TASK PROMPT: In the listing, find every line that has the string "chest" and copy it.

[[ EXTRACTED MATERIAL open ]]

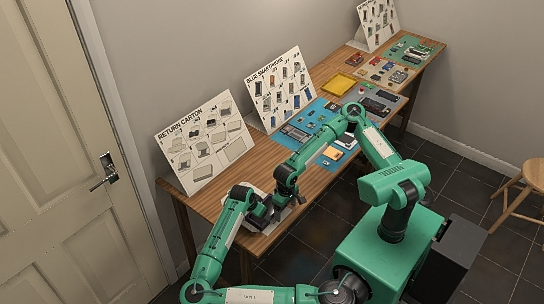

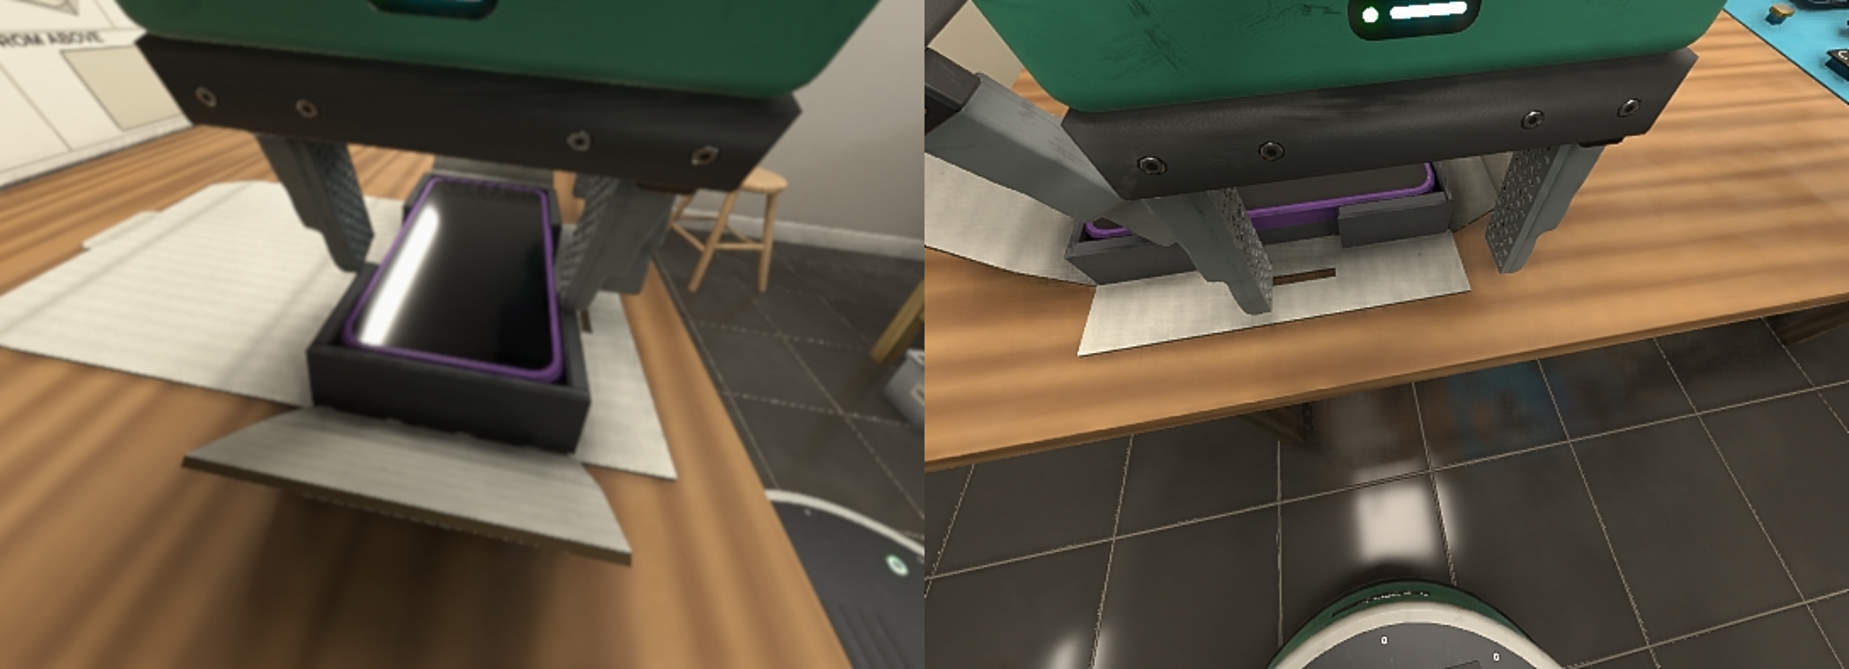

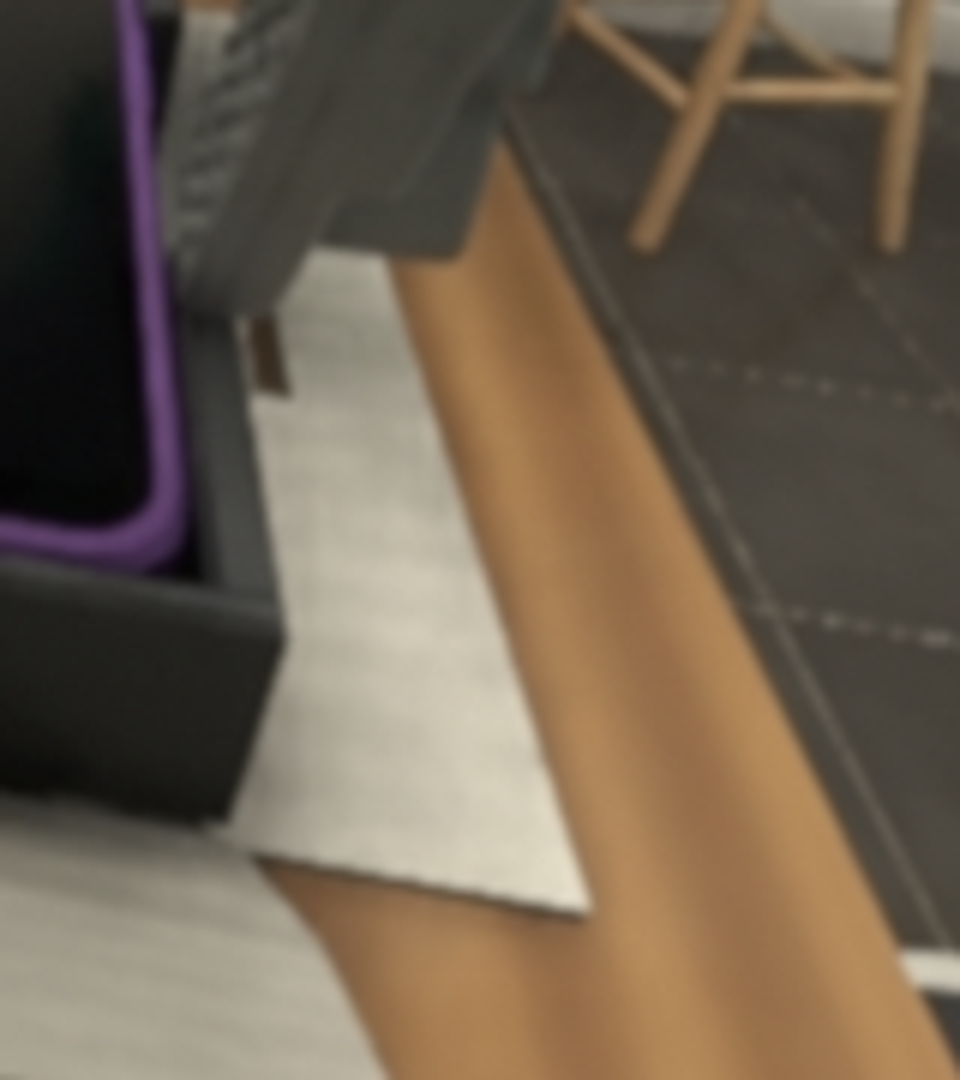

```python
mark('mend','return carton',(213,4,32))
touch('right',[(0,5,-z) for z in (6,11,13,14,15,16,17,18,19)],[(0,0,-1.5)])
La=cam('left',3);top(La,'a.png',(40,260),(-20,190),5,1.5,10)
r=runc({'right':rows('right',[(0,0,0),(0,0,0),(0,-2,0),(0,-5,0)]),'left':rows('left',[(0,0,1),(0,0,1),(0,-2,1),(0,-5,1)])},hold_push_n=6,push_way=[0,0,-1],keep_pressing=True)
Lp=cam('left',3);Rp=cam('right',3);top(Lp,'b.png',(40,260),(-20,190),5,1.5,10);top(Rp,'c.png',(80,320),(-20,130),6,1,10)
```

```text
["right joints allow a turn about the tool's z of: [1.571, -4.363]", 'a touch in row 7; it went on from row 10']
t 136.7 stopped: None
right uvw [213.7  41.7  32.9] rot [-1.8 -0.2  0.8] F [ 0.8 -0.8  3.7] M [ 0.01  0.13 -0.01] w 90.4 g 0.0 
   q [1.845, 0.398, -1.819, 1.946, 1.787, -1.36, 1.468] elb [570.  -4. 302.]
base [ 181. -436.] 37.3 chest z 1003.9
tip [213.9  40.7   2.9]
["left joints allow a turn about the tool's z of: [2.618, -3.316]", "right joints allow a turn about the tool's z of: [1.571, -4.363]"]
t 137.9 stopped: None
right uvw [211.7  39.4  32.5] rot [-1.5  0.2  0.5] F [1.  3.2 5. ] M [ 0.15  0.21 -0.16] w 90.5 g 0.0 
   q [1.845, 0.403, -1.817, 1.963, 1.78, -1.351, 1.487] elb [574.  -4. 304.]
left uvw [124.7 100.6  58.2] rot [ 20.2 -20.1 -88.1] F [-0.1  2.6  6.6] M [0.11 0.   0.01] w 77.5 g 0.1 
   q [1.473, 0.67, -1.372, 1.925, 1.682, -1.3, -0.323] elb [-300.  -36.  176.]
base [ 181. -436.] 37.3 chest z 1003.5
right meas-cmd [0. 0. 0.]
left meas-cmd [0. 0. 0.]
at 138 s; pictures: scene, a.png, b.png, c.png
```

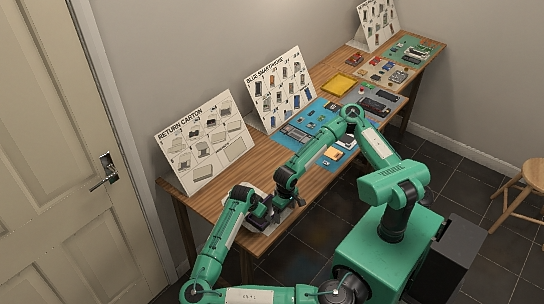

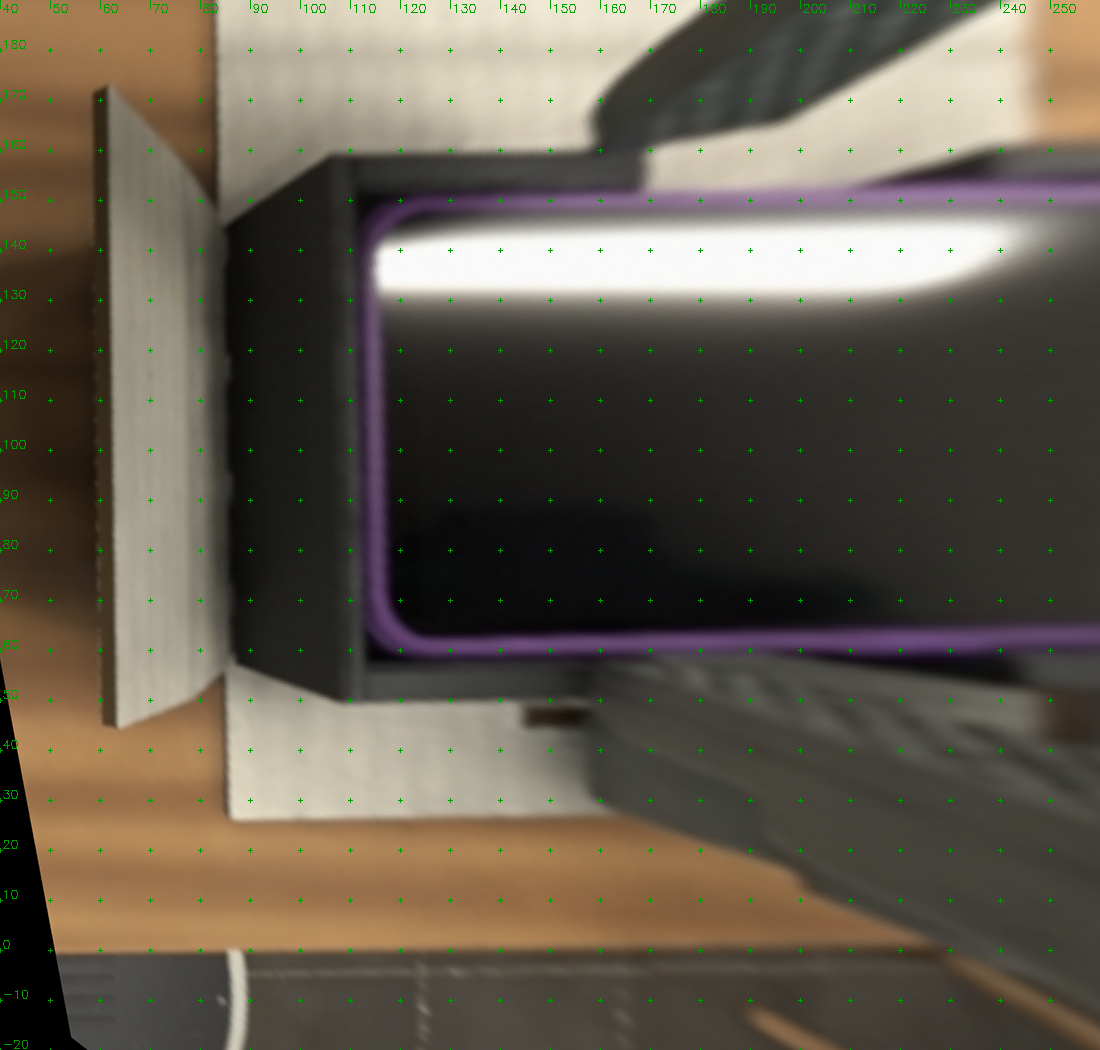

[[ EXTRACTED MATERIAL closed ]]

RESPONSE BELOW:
base [ 181. -436.] 37.3 chest z 1003.9
base [ 181. -436.] 37.3 chest z 1003.5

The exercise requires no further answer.